Americans and Sports


I’ll try to answer as best I can. Teams do have fans and there are season tickets that are sold. Fans are spread all over the place in this country. I was born is Virginia far away from Washington DC. From birth I essentially inherited my parents loyalties to the teams in Pittsburgh since there were no local teams where I was born. With no fear of relegation or the excitement of promotion, my weekends aren’t even dented in the slightest if any of them lose. Teams that lose consistently over here are rewarded with a high draft pick in of itself has a high value attached to it.

In comparison My weekends take a huge hit when the lads let me down.
I follow the nba a bit and the concept of "tanking" is mental. If teams clearly aren't able to compete for the play offs the season is a write off and in many cases this can be very early on in the season.

American sports are great. Can be great entertainment, but just don't seem to have the emotion attached to them which we have for football in Europe and other places around the world. We should do everything to protect the emotive element. Unfortunately, I think that's being chipped away at with the implementation of VAR, and the general direction football is headed.
 
The legacy system is a thing in colleges. And the alumni system that nurtures post college involvement.

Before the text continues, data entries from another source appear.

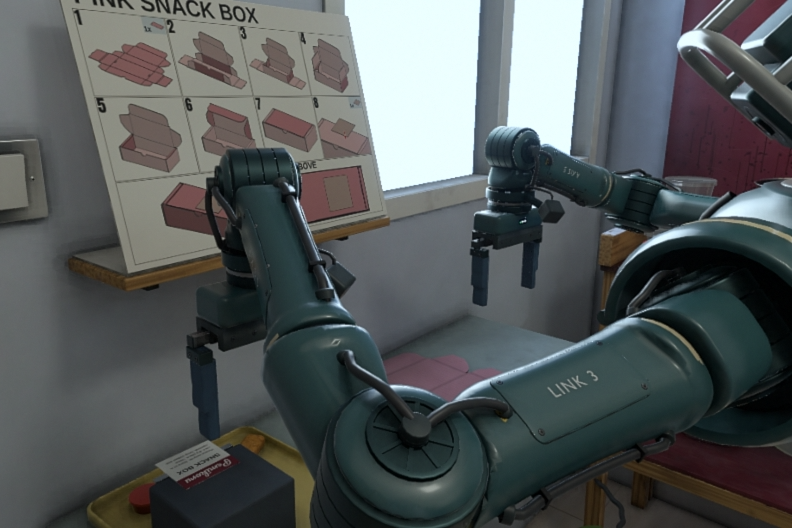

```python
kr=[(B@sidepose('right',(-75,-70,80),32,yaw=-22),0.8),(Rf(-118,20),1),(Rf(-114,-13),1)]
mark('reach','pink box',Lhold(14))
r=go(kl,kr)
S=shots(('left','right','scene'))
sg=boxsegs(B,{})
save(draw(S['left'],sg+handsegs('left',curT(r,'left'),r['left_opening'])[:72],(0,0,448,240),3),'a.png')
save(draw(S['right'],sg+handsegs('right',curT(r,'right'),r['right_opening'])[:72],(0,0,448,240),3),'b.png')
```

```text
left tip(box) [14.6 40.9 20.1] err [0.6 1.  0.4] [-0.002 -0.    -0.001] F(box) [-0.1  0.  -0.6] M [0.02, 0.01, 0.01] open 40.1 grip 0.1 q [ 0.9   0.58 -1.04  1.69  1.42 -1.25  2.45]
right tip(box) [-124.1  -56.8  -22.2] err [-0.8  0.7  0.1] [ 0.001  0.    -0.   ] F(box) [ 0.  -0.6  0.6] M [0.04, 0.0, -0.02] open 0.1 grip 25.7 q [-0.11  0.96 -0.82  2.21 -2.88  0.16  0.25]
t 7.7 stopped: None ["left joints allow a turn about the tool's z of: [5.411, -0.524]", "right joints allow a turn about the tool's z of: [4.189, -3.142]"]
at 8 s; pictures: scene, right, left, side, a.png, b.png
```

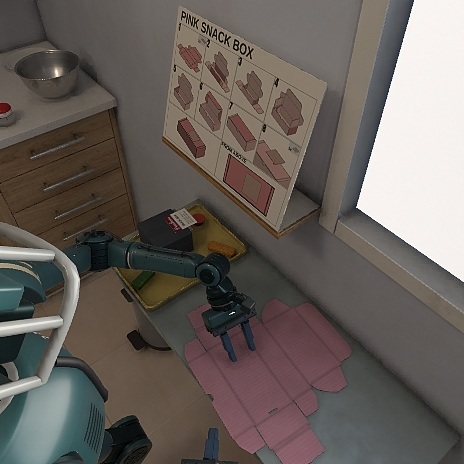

The US Collegiate is basically a pyramid scheme crosses with the masons.
You means sons and daughters follow in their parents footsteps to the same colleges? I've seen this kind of thing in films and the upset it sometimes causes as a bit of a plotline when darling child wants to go off to California instead of Connecticut but I dinnar how big a deal that kind of thing really is.

And the sports team isn't exactly the main factor regardless.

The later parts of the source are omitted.